Однако если мистер Уоткинс рассчитывал найти в своем жильце компаньона по застолью или усердного собутыльника по части джина, то он ошибался. Едва разместившись со всем своим снаряжением из реторт[21], печей и реактивов[22] в доме, предоставленном в его распоряжение,— и даже не дождавшись прибытия главных приборов лаборатории,— Сиприен уже начал геологические вылазки в окрестности рудника. Вечерами он усталый возвращался домой, с образцами пород, которыми оказывались набиты не только его цинковый ящик, охотничья сумка, но и карманы, и даже шляпа, он жаждал лишь поскорее броситься в кровать и заснуть, но уж никак не выслушивать старые побасенки мистера Уоткинса. Кроме того, инженер не увлекался курением и еще менее — выпивкой. Все это не очень соответствовало образу веселого дружка, о котором мечтал фермер. И при всем при том Сиприен оказался таким верным и добрым человеком, таким простым в обхождении и в душевном настроении, таким умным и скромным, что нельзя было постоянно видеться с ним и не почувствовать привязанности. Мистер Уоткинс,— возможно, не отдавая себе в том отчета,— испытывал к молодому инженеру больше уважения, чем к кому-либо другому. Если бы еще этот малый умел красиво пить! А как быть с человеком, который не потребляет ни капли джина? Так-то вот и заканчивались всякий раз размышления огорченного фермера по поводу его жильца.

Что до мисс Уоткинс, то у нее с молодым ученым тотчас установились отношения доброго и искреннего товарищества. Обнаружив у него отличные манеры и умственное превосходство, которого она почти не встречала в своем привычном окружении, мисс Уоткинс с поспешностью ухватилась за неожиданную возможность, представившуюся ей, чтобы пополнить свои весьма обширные и солидные знания, которые она приобрела, читая научные труды по экспериментальной химии.

Лаборатория молодого инженера, конечно, заинтересовала ее. Ей особенно любопытно было узнать все, что относилось к природе алмаза, этого драгоценного камня, который в разговорах окружающих и в торговле страны играл столь важную роль. По правде говоря, Алиса была склонна рассматривать алмазы как обычную гальку. Сиприен имел на этот счет то же мнение. Общность взглядов не могла не способствовать дружбе, которая тотчас завязалась меж ними. Можно смело сказать, в Грикваленде только они не верили, что единственная цель жизни должна состоять в том, чтобы отыскивать, гранить и продавать эти мелкие камешки, которых столь страстно жаждут повсюду в мире.

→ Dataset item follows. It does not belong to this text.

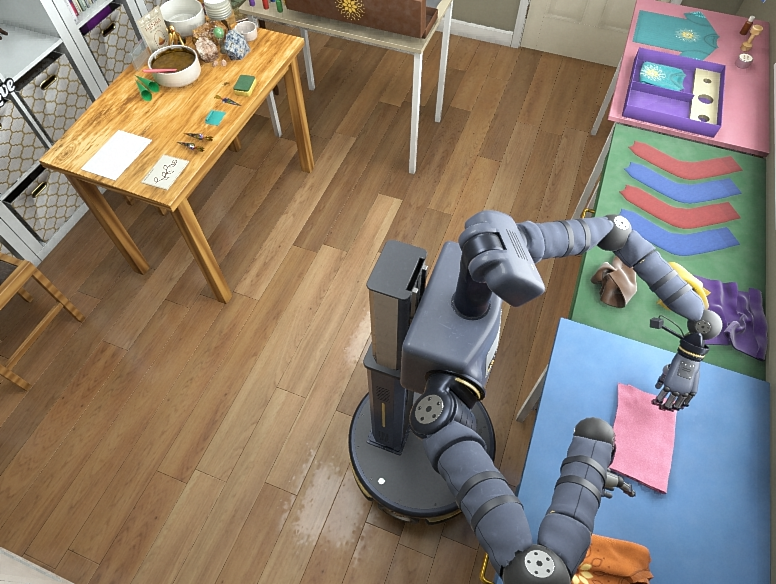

— Алмаз,— сказал ей однажды молодой инженер,— это просто углерод в чистом виде. Частица кристаллического углерода, и ничто иное. Его можно сжечь как самый обычный кусок угля, и как раз из-за этого свойства горючести удалось впервые заподозрить его подлинную природу. Ньютон[23], наблюдавший множество вещей, отметил, что граненый алмаз преломляет свет сильнее любого другого прозрачного тела. И вот, зная, что это свойство имеется у большинства горючих субстанций, он со своей обычной смелостью сделал отсюда вывод, что алмаз «должен» гореть. Опыт подтвердил его правоту.

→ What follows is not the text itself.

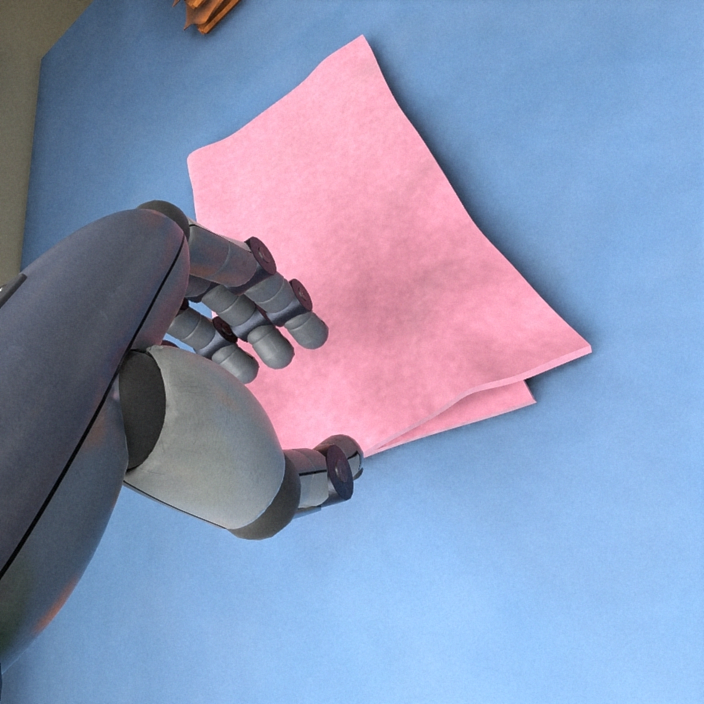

— Но, месье Мэрэ, если алмаз всего лишь уголь, почему его так дорого продают? — спросила девушка.

— Потому что это очень редкий камень, мадемуазель Алиса,— ответил Сиприен,— и в природе его пока что находят в весьма малых количествах. Долгое время его добывали лишь в Индии, Бразилии и на острове Борнео[24]. И разумеется, вы прекрасно помните,— ведь вам было тогда семь или восемь лет,— то время, когда наличие алмазов было впервые обнаружено в этой южноафриканской провинции.

— Конечно, помню! — воскликнула мисс Уоткинс.— В Грикваленде все словно с ума сошли! Повсюду люди с кирками и лопатами раскапывали грунт, отводили ручьи, чтобы изучить их русло, все мечтали и разговаривали об одних только алмазах! Хоть я и была тогда маленькая, но, уверяю вас, месье Мэрэ,— иногда мне это ужасно надоедало! Но вы сказали, что алмаз дорог потому, что редок… Это что — его единственное качество?

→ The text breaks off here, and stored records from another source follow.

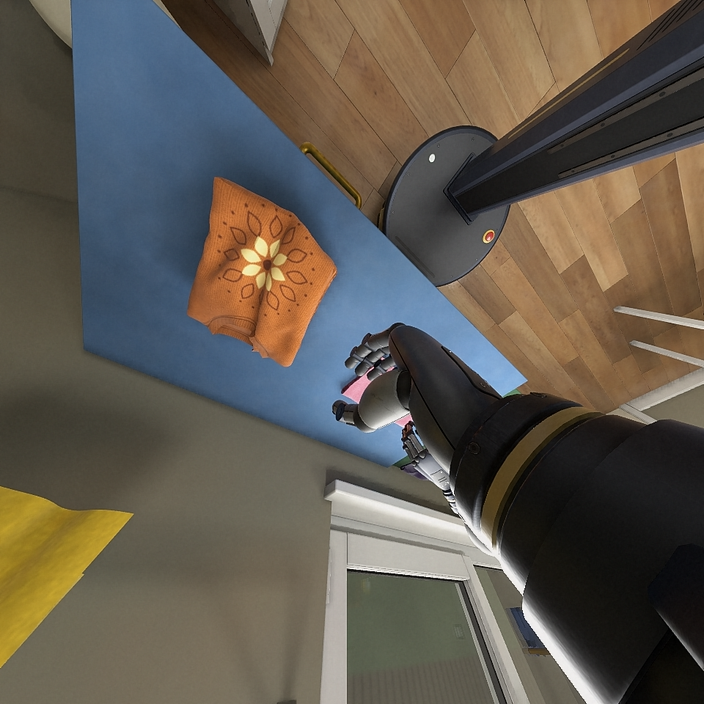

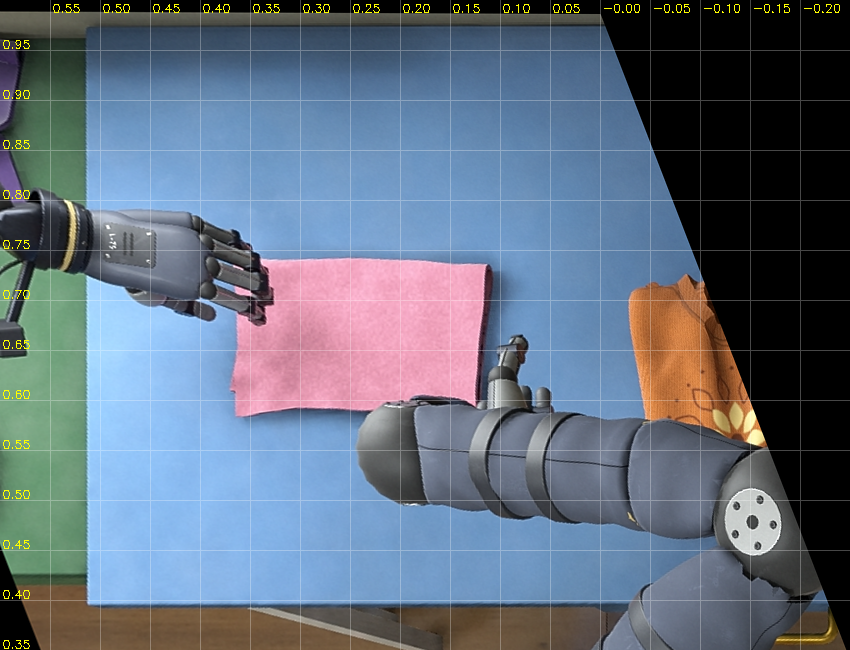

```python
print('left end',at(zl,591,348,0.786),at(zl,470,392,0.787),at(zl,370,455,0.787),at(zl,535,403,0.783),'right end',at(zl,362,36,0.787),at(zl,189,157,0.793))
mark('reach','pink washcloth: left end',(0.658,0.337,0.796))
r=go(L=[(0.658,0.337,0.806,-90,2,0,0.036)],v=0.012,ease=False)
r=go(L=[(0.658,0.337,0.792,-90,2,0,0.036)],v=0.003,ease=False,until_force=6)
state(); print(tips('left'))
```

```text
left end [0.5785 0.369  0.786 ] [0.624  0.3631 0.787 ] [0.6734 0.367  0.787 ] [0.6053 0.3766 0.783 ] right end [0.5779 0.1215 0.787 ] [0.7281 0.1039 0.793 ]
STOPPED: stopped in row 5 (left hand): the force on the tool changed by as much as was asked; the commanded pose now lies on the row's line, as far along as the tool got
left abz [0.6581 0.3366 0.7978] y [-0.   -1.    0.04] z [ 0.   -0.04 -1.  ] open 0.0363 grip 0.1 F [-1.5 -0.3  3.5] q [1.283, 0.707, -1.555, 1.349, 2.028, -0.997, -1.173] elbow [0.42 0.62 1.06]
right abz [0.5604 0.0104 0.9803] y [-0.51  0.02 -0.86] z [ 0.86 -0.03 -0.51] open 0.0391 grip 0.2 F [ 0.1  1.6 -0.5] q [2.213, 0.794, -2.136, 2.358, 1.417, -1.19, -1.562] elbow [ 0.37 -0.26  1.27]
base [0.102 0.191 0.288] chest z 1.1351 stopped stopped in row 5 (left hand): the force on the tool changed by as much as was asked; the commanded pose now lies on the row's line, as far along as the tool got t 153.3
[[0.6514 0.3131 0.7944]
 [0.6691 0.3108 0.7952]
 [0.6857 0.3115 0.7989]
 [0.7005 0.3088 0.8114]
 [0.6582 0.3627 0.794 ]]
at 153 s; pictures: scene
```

— Нет, не совсем так, мисс Уоткинс. Его прозрачность, блеск, когда он отшлифован и может преломлять свет, сама трудность шлифовки и, наконец, его удивительная твердость — все это делает из него вещество поистине очень интересное для ученого и, добавлю, очень полезное для промышленности. Вы знаете, что алмаз можно полировать лишь его собственной пылью, и именно эта исключительная твердость вот уже несколько лет позволяет использовать его для бурения скал. Без помощи этого драгоценного камня было бы не только крайне трудно обрабатывать стекло и многие другие твердые вещества, но гораздо больше труда потребовалось бы и для проходки туннелей, шахтных галерей или артезианских колодцев![25]

— Теперь я понимаю,— сказала Алиса, вдруг почувствовавшая, как в ней пробудилось уважение к этим бедным алмазам, которые она до сих пор так презирала.— Но, месье Мэрэ, а сам уголь, из которого, как вы утверждаете, состоит алмаз, отличаясь лишь кристаллической структурой,— я правильно выражаюсь, не так ли? — так вот — сам уголь, в общих чертах, это что?

— Это простое, неметаллическое вещество, и притом одно из самых распространенных в природе,— ответил Сиприен.— Все составные органические образования без исключения — древесина, мясо, трава — включают углерод в значительной пропорции. Наличию в своем составе углерода, или «карбона», они обязаны степенью наблюдаемого меж ними родства.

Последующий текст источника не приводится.